The Joint Apparel Association Forum (JAAF) has highlighted how ongoing instability in the Middle East is triggering widespread disruption in global shipping routes. Carriers are avoiding high-risk zones, introducing emergency surcharges, and reducing service frequency, all of which have driven up both sea and air freight costs to unprecedented levels.

At the same time, Sri Lanka’s apparel export performance is weakening. February 2026 recorded an 11.46% year-on-year decline, with sharp contractions across the EU, US, UK, and other markets. This reflects not only logistics pressures but also a broader slowdown in global demand, further weakening export momentum.

JAAF Secretary General Yohan Lawrence warned that the real burden is increasingly shifting onto exporters despite formal freight agreements. While most shipments operate under FOB or FCA terms, global buyers are pushing suppliers to share rising transport costs. This is squeezing margins at a time when operational costs are already elevated.

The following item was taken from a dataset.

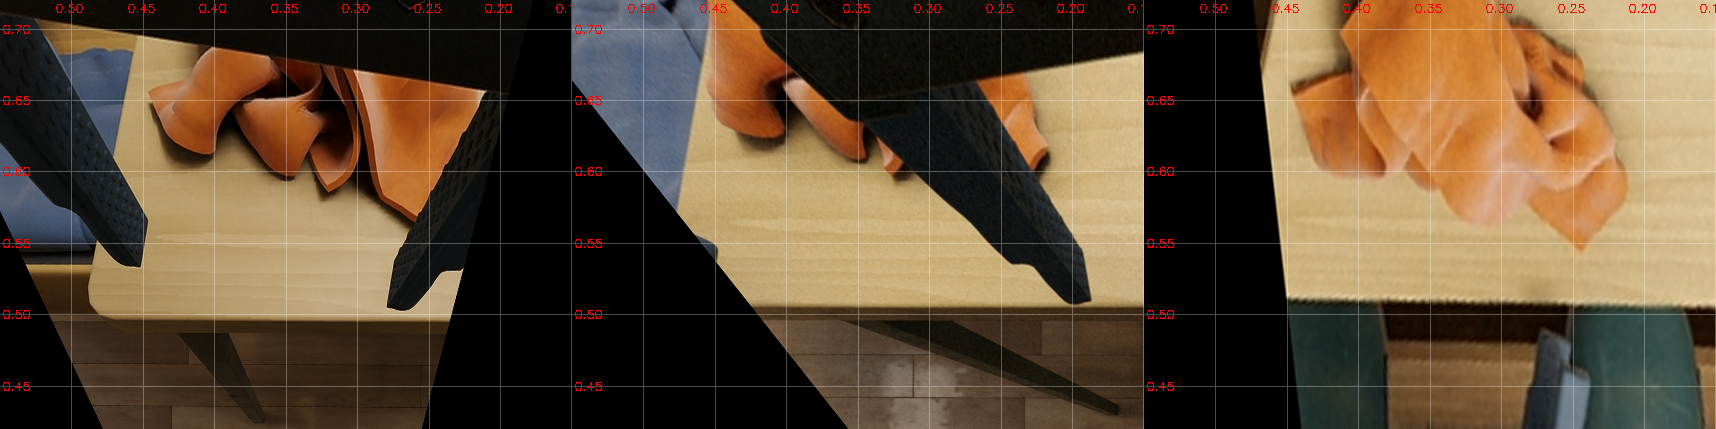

Disruptions in shipping operations are also creating logistical uncertainty. Cargo destined for Gulf markets has, in some cases, been offloaded prematurely at alternative ports, forcing exporters to track, recover, and reroute goods at their own expense. Industry sources say these practices are adding hidden costs and unpredictability to supply chains.

Beyond logistics, Sri Lanka’s structural energy challenges are emerging as a critical constraint on export competitiveness. Industry leaders argue that high electricity tariffs, dependence on fossil fuels, and delays in renewable energy integration are undermining the country’s ability to compete with regional manufacturing hubs.

Lawrence stressed that countries such as India are already benefiting from cheaper open-access renewable energy systems, while global buyers increasingly prioritise greener supply chains. In contrast, Sri Lanka’s energy pricing structure remains heavily dependent on imported fuel costs, exposing exporters to volatility.

He further noted that regulatory bottlenecks in implementing open-access power and renewable integration are preventing industries from accessing cheaper energy alternatives. Despite directives to improve efficiency, delays in reform are keeping production costs high.

The JAAF has called for urgent acceleration of solar, wind, and battery storage investments, arguing that energy reform is now as critical as trade policy. Without it, Sri Lanka risks losing export orders to countries with more stable and sustainable energy systems.

As freight instability, declining demand, and energy inefficiencies converge, exporters warn that Sri Lanka’s trade model is under unprecedented strain, requiring immediate and coordinated policy intervention.